Marker Visual Loc

Marker Based Visual Localization

Goal of the Project

The goal of this project is to estimate the 2D pose (x, y, yaw) of a mobile robot using AprilTag-based visual localization.

The robot must:

• Detect AprilTags using its onboard camera.

• Compute the relative pose between the camera and each detected tag using PnP.

• Transform this pose into the global reference frame using the known tag positions.

• Filter unstable visual measurements caused by noise.

• Maintain a continuous pose estimate using odometry when no tags are visible.

The result is a localization system capable of correcting odometry drift using vision while remaining stable during temporary visual loss.

Project Overview

The localization implemented in this project follows a vision-first approach with odometry fallback.

Whenever a tag is detected, the robot estimates its pose using a full geometric transformation chain. If visual data is not available, the robot propagates the last valid visual pose using odometry increments.

The main challenges addressed are:

• Correct handling of coordinate frames.

• Robust pose estimation using PnP.

• Noise filtering to avoid large localization jumps. 

AprilTag Detection

AprilTags are markers that encode a unique ID and allow accurate pose estimation from a single camera.

Each control cycle:

• The robot captures an image from the camera.

• The image is converted to grayscale.

• The AprilTag detector extracts tag IDs and the pixel coordinates of the four tag corners.

The detected tag borders are drawn on the image and displayed in the WebGUI to verify detection quality and orientation.

Camera Model and PnP Pose Estimation

To compute the relative pose between the camera and a detected tag, I use Perspective-n-Point (PnP).

The tag is modeled as a planar object with known dimensions (0.24 × 0.24 m). Its four corner points are defined in the tag reference frame (Z = 0). These 3D points are matched with their corresponding 2D image projections.

Using the camera matrix and assuming zero distortion, OpenCV’s "solvePnp" function computes:

• A rotation vector rvec.

• A translation vector tvec.

These describe the pose of the tag with respect to the camera frame.

The SOLVEPNP_IPPE_SQUARE method is used because it is optimized for square planar markers and provides stable results for AprilTags.

Homogeneous Transformations

The rotation vector returned by PnP is converted into a rotation matrix using Rodrigues formula. The rotation and translation are then combined into a homogeneous transformation matrix.

From PnP, the transformation obtained is:

• Camera -> Tag

To compute the robot pose, this transformation is inverted to obtain:

• Tag -> Camera

Homogeneous matrices are used throughout the system to allow chaining of rotations and translations in a consistent way. 

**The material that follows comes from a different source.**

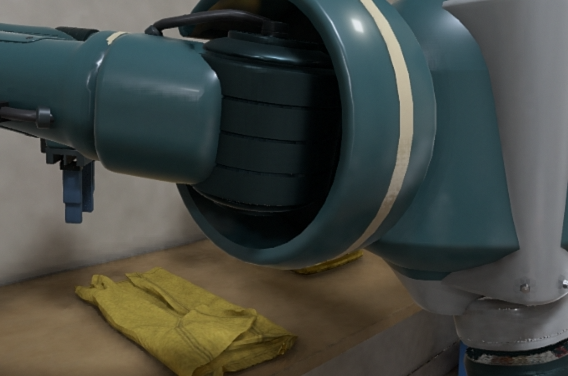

Coordinate Frame Alignment and Fixed Rotations

The coordinate frame returned by OpenCV does not match the robot’s coordinate frame.

Specifically:

• OpenCV uses a camera frame where Z points forward, X to the right, and Y downward.

• The robot frame assumes X forward, Y left, and Z upward.

To align these frames correctly, two fixed rotations are applied:

• A rotation around the X axis to correct the vertical axis orientation. 

• A rotation around the Z axis to correct the horizontal axis alignment.

These rotations are applied in a specific order using matrix multiplication, ensuring the camera pose is properly expressed in the robot reference frame.

Without this alignment, the estimated yaw and position would be inconsistent with the robot’s real motion.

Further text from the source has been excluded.